What is proofing? The rest where the yeast generates gas and the dough puffs up. There are two: a short one before the cold, and the second that starts in the fridge and finishes on the counter.

What is tangzhong? A cooked paste of flour + liquid that pre-gelatinizes the starch; it holds more water → softer bread that lasts for days.

Where do I knead? Mix in the bowl, knead on the counter (that’s where you put your body weight into it).

Do I flour the counter? As little as possible. This dough is sticky on purpose; too much flour dries it out. Better a light dusting or a few drops of oil on your hands.

When do I add the butter? After kneading ~5 min, once the dough is smooth and elastic (not at the start: fat slows gluten down).

Does imitation vanilla work? Yes. It’s artificial, so use a little more and add orange zest to compensate.

Freezer or regular fridge? Regular fridge. The freezer kills the yeast.

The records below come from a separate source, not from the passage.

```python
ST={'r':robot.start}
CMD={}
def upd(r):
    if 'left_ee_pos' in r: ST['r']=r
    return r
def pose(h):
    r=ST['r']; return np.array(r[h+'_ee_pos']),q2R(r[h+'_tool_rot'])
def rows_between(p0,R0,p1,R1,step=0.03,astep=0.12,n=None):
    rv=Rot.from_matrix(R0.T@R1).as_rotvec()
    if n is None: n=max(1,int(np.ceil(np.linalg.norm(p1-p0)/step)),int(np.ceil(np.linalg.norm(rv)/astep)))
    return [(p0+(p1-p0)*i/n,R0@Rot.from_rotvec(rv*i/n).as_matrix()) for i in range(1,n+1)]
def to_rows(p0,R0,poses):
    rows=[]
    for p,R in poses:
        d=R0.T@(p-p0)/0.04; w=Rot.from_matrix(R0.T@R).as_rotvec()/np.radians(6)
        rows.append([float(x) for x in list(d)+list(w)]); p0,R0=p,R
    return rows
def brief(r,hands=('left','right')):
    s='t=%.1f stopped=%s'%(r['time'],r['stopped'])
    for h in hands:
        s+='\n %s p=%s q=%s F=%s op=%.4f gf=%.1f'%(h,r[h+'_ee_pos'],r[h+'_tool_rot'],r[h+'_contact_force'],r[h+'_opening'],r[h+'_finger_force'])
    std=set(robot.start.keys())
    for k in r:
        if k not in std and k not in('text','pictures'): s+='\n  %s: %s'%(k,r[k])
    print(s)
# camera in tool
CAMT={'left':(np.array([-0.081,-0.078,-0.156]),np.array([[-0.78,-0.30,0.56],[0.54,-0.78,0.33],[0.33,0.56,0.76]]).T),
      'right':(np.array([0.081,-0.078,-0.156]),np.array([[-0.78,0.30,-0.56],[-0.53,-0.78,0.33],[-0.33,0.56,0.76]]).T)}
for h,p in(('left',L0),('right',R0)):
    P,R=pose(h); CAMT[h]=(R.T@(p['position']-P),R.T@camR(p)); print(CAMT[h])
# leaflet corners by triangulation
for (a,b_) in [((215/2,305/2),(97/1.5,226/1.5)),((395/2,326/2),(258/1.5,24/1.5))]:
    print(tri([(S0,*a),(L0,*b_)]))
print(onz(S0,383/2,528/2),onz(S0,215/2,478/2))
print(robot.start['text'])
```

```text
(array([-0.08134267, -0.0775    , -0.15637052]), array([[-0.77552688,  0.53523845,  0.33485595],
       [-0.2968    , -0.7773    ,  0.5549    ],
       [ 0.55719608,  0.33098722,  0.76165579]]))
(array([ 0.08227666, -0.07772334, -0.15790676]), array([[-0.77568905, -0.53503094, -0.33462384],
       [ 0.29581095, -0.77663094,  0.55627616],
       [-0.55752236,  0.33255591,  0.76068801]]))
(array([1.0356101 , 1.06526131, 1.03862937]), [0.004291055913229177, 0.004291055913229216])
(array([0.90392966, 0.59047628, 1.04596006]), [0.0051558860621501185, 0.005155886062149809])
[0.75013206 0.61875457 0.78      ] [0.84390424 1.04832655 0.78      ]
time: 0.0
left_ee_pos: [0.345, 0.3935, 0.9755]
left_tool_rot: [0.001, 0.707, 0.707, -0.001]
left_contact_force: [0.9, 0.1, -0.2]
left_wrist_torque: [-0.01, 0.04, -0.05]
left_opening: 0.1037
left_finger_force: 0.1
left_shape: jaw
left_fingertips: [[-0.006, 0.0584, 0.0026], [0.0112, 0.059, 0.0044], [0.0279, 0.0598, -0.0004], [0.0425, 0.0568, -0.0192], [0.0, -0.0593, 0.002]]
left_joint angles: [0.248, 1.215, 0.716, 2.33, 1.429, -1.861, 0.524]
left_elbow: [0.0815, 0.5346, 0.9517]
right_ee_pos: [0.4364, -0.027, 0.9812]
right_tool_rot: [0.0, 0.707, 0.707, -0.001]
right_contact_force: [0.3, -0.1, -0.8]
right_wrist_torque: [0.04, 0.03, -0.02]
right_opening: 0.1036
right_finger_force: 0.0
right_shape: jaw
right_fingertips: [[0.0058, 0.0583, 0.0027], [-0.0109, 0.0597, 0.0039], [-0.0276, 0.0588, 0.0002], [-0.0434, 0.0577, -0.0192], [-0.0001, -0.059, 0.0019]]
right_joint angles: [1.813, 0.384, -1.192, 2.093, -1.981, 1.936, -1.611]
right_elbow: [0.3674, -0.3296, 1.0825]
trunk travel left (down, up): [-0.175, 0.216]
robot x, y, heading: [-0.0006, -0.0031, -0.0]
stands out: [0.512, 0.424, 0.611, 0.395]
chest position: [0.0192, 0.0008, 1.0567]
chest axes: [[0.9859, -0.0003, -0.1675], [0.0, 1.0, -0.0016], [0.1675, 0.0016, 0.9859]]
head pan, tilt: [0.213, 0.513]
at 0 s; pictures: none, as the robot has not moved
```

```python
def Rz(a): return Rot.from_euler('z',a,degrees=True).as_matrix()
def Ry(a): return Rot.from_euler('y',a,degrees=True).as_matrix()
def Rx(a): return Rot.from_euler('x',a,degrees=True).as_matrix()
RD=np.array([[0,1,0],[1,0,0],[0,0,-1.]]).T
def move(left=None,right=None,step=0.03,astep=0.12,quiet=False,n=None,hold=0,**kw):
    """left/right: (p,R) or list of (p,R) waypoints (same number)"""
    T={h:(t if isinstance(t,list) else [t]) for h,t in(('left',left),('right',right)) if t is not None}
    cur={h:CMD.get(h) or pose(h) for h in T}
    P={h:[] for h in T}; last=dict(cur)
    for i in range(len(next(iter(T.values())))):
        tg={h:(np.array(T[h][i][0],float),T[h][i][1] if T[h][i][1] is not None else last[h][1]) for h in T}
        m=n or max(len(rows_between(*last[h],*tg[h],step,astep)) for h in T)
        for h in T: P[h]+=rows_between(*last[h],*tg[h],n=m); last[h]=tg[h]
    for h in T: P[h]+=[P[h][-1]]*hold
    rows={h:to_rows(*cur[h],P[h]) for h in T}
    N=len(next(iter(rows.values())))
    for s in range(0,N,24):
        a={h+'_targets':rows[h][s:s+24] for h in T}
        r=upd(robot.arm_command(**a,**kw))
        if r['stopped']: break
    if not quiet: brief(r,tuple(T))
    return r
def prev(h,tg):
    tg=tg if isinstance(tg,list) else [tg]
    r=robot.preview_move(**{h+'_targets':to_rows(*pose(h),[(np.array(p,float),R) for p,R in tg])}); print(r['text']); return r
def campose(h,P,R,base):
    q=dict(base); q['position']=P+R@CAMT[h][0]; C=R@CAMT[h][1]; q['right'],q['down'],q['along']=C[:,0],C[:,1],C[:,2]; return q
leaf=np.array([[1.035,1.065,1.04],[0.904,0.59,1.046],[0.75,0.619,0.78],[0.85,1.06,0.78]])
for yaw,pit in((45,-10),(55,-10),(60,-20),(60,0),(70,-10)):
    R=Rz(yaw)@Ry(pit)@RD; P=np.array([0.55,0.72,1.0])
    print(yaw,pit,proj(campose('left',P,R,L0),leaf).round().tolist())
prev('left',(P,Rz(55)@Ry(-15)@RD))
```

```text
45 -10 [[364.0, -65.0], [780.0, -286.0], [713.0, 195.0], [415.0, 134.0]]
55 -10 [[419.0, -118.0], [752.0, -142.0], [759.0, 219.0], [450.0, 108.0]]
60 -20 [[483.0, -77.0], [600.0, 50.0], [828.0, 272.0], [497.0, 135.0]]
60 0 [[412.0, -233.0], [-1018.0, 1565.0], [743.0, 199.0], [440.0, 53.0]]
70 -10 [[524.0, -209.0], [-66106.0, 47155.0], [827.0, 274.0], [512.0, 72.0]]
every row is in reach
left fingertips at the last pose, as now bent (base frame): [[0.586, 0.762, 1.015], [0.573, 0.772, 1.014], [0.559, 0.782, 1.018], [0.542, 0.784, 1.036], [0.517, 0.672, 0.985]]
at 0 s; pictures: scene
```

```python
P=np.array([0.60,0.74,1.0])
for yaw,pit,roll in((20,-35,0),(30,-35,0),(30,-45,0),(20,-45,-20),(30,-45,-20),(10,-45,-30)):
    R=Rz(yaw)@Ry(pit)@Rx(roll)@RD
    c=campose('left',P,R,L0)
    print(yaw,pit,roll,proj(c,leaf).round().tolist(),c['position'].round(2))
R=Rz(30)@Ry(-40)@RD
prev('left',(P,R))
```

Cinnamon filling in the fridge? No: leave it out, covered, so the butter stays spreadable.

Lessons for next time

  1. Respect the retard clock. 12-13 h max at this yeast dose (7 g). If you need 18-24 h, drop to 5 g. Overdo it = beer smell and dense crumb.
  2. Bake the rolls together, not spread apart: less crust, softer.
  3. Pull them earlier (~13-14 min for small pieces) and go by the toothpick / 88-90 °C, not by the top color.
  4. Cream bath only in a rimmed pan with the rolls together.
  5. Glaze warm and cover for a few minutes to soften.
  6. Have foil ready or a plan B (lower rack / shield pan) before you start.
  7. They came out a bit sweet → spread the filling evenly across all 12 pieces (if you bake only 6, use half the filling) or drop the brown sugar from 110 to ~90 g. Evaporated milk and the glaze also add sweetness.